Efficacy and Safety of Paclitaxel Poliglumex as First-Line Chemotherapy in Patients at High Risk with Advanced-Stage Non-Small-Cell Lung Cancer: Results of a Phase II Study

BACKGROUND: The objectives of this open-labeled, multicenter, phase II trial were to evaluate response, survival, and tolerability in patients at high risk (Eastern Cooperative Oncology Group performance status [PS] of 2 or age ≤ 70 years) with advanced-stage non-small-cell lung cancer (NSCLC) receiving single-agent paclitaxel poliglumex as first-line monotherapy. PATIENTS AND METHODS: Paclitaxel poliglumex was administered as a 10-20-minute infusion on day 1 of each 3-week cycle. Thirty patients were enrolled: 28 received paclitaxel poliglumex 175 mg/m2, and 2 received 235 mg/m2. Patients exhibiting a partial response (PR; by Response Evaluation Criteria in Solid Tumors) or stable disease (SD) continued uninterrupted treatment with paclitaxel poliglumex for = 8 cycles.
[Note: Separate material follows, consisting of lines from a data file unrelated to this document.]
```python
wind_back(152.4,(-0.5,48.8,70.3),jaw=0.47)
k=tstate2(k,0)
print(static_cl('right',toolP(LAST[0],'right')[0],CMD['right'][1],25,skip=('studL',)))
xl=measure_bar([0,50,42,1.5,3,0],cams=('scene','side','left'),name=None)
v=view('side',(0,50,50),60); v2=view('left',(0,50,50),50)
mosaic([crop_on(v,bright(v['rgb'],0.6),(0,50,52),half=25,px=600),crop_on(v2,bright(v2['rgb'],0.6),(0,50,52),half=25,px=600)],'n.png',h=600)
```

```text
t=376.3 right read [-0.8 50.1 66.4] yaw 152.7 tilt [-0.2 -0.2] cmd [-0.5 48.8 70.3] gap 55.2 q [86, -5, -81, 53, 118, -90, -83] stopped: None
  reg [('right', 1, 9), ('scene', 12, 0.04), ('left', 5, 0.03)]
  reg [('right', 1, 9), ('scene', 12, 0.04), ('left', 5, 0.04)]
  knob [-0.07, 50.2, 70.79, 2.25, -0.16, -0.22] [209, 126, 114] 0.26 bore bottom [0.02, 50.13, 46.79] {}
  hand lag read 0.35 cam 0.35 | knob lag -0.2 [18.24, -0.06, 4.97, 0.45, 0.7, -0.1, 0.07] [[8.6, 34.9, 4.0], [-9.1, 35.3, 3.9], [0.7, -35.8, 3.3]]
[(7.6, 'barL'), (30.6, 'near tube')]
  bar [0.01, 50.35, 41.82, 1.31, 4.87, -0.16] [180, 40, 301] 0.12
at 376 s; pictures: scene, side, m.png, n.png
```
RESULTS: Neither patient treated at the 235 mg/m2 dose was evaluable for response. The overall response rate was 7% (PR in 2 patients), and 16 patients (57%) experienced SD. Of the 20 patients with stage IV disease, 2 exhibited a PR, and 13 exhibited SD. Median duration of response in patients with SD or better was 9 weeks. Overall median survival was 6 months. Median survival for patients with a PS of 0/1 or 2 was 7.8 months and 5.7 months, respectively; median survival for patients aged ≤ 70 years was 7.8 months. No grade 4 nonhematologic toxicities were reported. Three patients experienced grade 3 neuropathy. Weekly hematologic assessments showed grade 3 anemia in 2 patients, grade 3 neutropenia (not associated with neutropenic fever) in 3 patients, and grade 4 neutropenia in 2 patients. No patient required growth factor support. CONCLUSION: The results of this study indicate that paclitaxel poliglumex is generally well tolerated and has activity at a dose level of 175 mg/m2 as first-line monotherapy in patients at high risk with advanced NSCLC.